ANOC’s executive, which sought to dilute Vazquez Rana’s autocratic reign prior to his age-related expiry of IOC membership in December, has interpreted his resignation as “a blessing in disguise”. Yet without his monolithic authority – in particular dispensing Solidarity funds to the impecunious Caribbean – the three American factions are likely to fall into disarray.
With Vazquez Rana having schooled no obvious successor, in the opinion of former IOC member and international sailing president Paul Henderson of Canada, “The continent could be left in a void. Whether or not we liked Mario’s style, in a tough environment he held the continent together. With a difficult mind-set, he was magnificent.”

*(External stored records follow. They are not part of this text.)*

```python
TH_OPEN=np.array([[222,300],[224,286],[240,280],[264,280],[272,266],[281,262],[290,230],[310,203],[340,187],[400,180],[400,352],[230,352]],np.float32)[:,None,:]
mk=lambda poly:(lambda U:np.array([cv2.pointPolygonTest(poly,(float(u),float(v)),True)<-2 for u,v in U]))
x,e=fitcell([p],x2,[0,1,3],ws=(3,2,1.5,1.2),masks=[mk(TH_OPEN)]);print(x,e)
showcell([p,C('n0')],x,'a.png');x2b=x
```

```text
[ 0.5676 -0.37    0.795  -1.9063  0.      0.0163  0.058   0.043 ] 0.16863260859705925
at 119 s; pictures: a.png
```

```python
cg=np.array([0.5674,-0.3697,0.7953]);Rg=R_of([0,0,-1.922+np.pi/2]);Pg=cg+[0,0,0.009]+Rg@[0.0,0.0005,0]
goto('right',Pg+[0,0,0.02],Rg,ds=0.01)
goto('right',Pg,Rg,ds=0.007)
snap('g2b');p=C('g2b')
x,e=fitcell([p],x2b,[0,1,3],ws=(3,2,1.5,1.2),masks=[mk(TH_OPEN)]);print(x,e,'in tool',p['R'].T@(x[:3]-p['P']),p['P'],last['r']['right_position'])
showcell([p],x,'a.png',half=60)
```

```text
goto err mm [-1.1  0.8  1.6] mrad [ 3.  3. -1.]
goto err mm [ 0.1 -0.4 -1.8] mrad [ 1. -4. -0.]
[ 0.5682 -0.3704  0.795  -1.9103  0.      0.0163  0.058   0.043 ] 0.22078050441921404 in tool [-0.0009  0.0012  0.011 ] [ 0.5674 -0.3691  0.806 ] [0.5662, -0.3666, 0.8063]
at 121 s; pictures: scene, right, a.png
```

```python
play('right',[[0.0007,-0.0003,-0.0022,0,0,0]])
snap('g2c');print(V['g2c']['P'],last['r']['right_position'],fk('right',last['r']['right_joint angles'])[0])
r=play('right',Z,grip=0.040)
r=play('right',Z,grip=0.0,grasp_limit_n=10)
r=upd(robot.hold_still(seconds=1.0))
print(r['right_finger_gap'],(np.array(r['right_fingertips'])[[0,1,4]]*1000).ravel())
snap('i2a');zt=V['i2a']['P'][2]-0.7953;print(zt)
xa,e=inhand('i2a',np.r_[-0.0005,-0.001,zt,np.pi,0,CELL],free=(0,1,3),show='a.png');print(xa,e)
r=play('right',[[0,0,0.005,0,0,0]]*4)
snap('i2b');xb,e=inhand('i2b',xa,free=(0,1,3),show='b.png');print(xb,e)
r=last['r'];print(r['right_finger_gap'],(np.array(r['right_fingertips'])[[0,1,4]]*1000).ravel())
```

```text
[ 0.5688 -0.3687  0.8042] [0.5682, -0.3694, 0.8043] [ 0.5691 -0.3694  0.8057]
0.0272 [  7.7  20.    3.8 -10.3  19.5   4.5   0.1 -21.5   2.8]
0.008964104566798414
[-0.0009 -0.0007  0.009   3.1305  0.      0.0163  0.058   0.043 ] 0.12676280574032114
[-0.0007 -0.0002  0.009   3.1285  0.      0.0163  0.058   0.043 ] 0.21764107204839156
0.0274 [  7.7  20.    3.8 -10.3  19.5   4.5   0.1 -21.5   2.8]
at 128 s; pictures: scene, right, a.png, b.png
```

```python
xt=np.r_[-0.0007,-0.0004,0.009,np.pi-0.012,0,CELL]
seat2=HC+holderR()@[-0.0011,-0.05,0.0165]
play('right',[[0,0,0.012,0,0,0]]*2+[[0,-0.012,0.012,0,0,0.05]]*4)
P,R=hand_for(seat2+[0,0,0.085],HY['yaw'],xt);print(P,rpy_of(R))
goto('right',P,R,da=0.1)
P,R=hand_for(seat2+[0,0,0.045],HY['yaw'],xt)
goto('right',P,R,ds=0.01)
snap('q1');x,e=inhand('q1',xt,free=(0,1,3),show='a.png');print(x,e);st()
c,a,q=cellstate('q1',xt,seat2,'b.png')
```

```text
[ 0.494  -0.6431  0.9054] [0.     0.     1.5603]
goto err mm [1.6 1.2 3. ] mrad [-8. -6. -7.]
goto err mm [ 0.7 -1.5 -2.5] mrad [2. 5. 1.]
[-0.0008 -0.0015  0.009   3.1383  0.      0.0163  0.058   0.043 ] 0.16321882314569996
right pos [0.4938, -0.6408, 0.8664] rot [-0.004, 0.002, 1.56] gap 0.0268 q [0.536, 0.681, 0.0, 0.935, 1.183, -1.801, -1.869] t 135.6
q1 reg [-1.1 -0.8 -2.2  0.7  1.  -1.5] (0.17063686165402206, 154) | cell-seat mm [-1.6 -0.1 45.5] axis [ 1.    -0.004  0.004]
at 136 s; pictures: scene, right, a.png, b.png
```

It had been apparent since last year that Vazquez Rana intended to breach the age regulation, attempting to extend his IOC membership on account of having been elected ANOC president until 2014. Like Juan Antonio Samaranch, he made the error of wishing to retain power for too long, notwithstanding the fact that ANOC’s four vice presidents – General Lassana Palenfo (African NOCs), Sheikh Ahmad (OCA), Patrick Hickey (EOC) and Doctor Robin Mitchell (Oceania) – had assured him of honorary life presidency.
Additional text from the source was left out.